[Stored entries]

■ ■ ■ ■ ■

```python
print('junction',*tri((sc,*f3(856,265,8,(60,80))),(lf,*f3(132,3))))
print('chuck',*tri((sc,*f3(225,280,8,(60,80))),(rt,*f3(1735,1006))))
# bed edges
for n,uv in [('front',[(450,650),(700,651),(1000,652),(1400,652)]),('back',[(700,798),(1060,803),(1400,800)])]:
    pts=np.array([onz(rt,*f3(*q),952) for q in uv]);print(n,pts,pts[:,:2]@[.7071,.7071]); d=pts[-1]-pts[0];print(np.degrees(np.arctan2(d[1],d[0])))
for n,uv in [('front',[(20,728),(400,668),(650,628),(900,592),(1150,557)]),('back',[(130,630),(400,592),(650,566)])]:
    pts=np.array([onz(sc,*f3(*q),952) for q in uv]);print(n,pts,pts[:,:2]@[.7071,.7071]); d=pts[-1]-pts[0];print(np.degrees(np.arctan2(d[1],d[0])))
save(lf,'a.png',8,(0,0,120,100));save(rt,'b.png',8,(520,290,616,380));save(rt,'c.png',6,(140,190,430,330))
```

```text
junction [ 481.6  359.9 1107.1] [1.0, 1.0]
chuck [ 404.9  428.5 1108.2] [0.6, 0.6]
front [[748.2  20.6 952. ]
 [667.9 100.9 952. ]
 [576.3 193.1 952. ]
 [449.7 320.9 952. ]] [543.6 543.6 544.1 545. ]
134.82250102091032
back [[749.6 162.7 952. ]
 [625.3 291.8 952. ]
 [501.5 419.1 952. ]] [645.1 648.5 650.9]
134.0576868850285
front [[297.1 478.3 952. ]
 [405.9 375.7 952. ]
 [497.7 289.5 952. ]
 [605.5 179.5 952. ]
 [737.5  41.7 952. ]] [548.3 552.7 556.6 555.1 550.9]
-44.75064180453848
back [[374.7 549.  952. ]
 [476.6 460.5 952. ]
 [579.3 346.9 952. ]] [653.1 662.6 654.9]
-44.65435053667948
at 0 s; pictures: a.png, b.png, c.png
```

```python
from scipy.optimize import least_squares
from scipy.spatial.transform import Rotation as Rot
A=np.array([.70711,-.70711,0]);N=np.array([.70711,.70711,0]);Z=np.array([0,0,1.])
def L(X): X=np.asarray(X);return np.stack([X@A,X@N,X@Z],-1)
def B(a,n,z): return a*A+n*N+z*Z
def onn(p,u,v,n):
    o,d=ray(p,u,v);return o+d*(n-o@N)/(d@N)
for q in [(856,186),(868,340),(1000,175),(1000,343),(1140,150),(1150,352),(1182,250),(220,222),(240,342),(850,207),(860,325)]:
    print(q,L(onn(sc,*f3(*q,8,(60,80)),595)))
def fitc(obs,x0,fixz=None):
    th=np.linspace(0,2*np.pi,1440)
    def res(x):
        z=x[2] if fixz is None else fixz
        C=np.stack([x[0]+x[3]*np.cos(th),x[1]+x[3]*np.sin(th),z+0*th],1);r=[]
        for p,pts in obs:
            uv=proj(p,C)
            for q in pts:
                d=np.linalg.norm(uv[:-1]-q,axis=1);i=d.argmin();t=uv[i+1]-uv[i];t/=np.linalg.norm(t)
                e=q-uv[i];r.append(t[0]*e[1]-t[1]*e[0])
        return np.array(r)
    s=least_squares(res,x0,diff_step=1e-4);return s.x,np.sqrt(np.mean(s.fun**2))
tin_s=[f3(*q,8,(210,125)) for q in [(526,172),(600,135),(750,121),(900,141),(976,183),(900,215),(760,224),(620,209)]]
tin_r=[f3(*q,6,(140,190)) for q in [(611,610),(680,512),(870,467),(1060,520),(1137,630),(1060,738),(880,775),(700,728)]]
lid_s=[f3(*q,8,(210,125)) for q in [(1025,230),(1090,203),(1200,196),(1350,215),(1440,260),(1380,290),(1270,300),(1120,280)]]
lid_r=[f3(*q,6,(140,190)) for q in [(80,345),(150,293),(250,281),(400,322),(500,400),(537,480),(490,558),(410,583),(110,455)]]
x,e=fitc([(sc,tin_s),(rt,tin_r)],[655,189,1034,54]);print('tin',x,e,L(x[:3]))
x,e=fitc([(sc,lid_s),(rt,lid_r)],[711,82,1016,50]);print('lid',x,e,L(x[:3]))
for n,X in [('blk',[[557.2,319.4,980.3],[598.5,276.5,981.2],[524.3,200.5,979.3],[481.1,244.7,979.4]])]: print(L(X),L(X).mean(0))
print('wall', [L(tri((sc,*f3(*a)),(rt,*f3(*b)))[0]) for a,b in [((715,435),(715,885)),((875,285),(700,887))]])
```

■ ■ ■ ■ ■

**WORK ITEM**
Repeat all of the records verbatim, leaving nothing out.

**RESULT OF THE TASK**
```python
print('junction',*tri((sc,*f3(856,265,8,(60,80))),(lf,*f3(132,3))))
print('chuck',*tri((sc,*f3(225,280,8,(60,80))),(rt,*f3(1735,1006))))
# bed edges
for n,uv in [('front',[(450,650),(700,651),(1000,652),(1400,652)]),('back',[(700,798),(1060,803),(1400,800)])]:
    pts=np.array([onz(rt,*f3(*q),952) for q in uv]);print(n,pts,pts[:,:2]@[.7071,.7071]); d=pts[-1]-pts[0];print(np.degrees(np.arctan2(d[1],d[0])))
for n,uv in [('front',[(20,728),(400,668),(650,628),(900,592),(1150,557)]),('back',[(130,630),(400,592),(650,566)])]:
    pts=np.array([onz(sc,*f3(*q),952) for q in uv]);print(n,pts,pts[:,:2]@[.7071,.7071]); d=pts[-1]-pts[0];print(np.degrees(np.arctan2(d[1],d[0])))
save(lf,'a.png',8,(0,0,120,100));save(rt,'b.png',8,(520,290,616,380));save(rt,'c.png',6,(140,190,430,330))
```

```text
junction [ 481.6  359.9 1107.1] [1.0, 1.0]
chuck [ 404.9  428.5 1108.2] [0.6, 0.6]
front [[748.2  20.6 952. ]
 [667.9 100.9 952. ]
 [576.3 193.1 952. ]
 [449.7 320.9 952. ]] [543.6 543.6 544.1 545. ]
134.82250102091032
back [[749.6 162.7 952. ]
 [625.3 291.8 952. ]
 [501.5 419.1 952. ]] [645.1 648.5 650.9]
134.0576868850285
front [[297.1 478.3 952. ]
 [405.9 375.7 952. ]
 [497.7 289.5 952. ]
 [605.5 179.5 952. ]
 [737.5  41.7 952. ]] [548.3 552.7 556.6 555.1 550.9]
-44.75064180453848
back [[374.7 549.  952. ]
 [476.6 460.5 952. ]
 [579.3 346.9 952. ]] [653.1 662.6 654.9]
-44.65435053667948
at 0 s; pictures: a.png, b.png, c.png
```

```python
from scipy.optimize import least_squares
from scipy.spatial.transform import Rotation as Rot
A=np.array([.70711,-.70711,0]);N=np.array([.70711,.70711,0]);Z=np.array([0,0,1.])
def L(X): X=np.asarray(X);return np.stack([X@A,X@N,X@Z],-1)
def B(a,n,z): return a*A+n*N+z*Z
def onn(p,u,v,n):
    o,d=ray(p,u,v);return o+d*(n-o@N)/(d@N)
for q in [(856,186),(868,340),(1000,175),(1000,343),(1140,150),(1150,352),(1182,250),(220,222),(240,342),(850,207),(860,325)]:
    print(q,L(onn(sc,*f3(*q,8,(60,80)),595)))
def fitc(obs,x0,fixz=None):
    th=np.linspace(0,2*np.pi,1440)
    def res(x):
        z=x[2] if fixz is None else fixz
        C=np.stack([x[0]+x[3]*np.cos(th),x[1]+x[3]*np.sin(th),z+0*th],1);r=[]
        for p,pts in obs:
            uv=proj(p,C)
            for q in pts:
                d=np.linalg.norm(uv[:-1]-q,axis=1);i=d.argmin();t=uv[i+1]-uv[i];t/=np.linalg.norm(t)
                e=q-uv[i];r.append(t[0]*e[1]-t[1]*e[0])
        return np.array(r)
    s=least_squares(res,x0,diff_step=1e-4);return s.x,np.sqrt(np.mean(s.fun**2))
tin_s=[f3(*q,8,(210,125)) for q in [(526,172),(600,135),(750,121),(900,141),(976,183),(900,215),(760,224),(620,209)]]
tin_r=[f3(*q,6,(140,190)) for q in [(611,610),(680,512),(870,467),(1060,520),(1137,630),(1060,738),(880,775),(700,728)]]
lid_s=[f3(*q,8,(210,125)) for q in [(1025,230),(1090,203),(1200,196),(1350,215),(1440,260),(1380,290),(1270,300),(1120,280)]]
lid_r=[f3(*q,6,(140,190)) for q in [(80,345),(150,293),(250,281),(400,322),(500,400),(537,480),(490,558),(410,583),(110,455)]]
x,e=fitc([(sc,tin_s),(rt,tin_r)],[655,189,1034,54]);print('tin',x,e,L(x[:3]))
x,e=fitc([(sc,lid_s),(rt,lid_r)],[711,82,1016,50]);print('lid',x,e,L(x[:3]))
for n,X in [('blk',[[557.2,319.4,980.3],[598.5,276.5,981.2],[524.3,200.5,979.3],[481.1,244.7,979.4]])]: print(L(X),L(X).mean(0))
print('wall', [L(tri((sc,*f3(*a)),(rt,*f3(*b)))[0]) for a,b in [((715,435),(715,885)),((875,285),(700,887))]])
```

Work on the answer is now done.